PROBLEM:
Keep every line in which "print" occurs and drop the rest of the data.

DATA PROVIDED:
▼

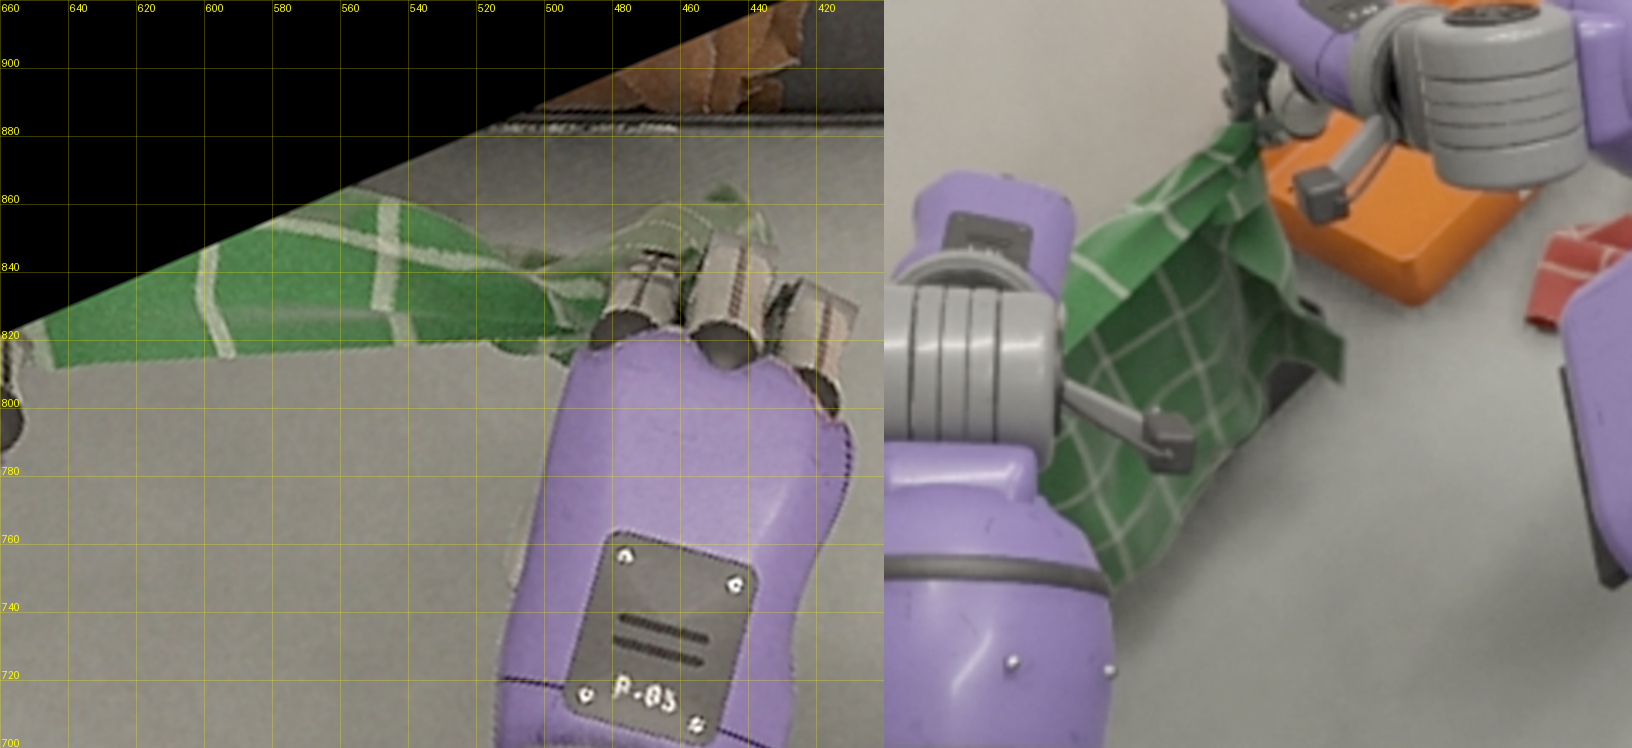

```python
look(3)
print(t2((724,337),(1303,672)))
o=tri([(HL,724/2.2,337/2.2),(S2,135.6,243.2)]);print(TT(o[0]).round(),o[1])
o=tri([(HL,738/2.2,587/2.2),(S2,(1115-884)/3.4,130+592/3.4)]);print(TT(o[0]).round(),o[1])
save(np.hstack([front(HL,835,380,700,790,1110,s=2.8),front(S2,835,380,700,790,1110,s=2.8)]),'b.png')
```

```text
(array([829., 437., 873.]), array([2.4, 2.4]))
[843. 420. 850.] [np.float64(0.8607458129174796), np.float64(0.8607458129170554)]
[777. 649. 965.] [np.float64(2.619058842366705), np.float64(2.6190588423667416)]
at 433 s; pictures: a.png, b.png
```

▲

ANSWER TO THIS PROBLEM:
print(t2((724,337),(1303,672)))
o=tri([(HL,724/2.2,337/2.2),(S2,135.6,243.2)]);print(TT(o[0]).round(),o[1])
o=tri([(HL,738/2.2,587/2.2),(S2,(1115-884)/3.4,130+592/3.4)]);print(TT(o[0]).round(),o[1])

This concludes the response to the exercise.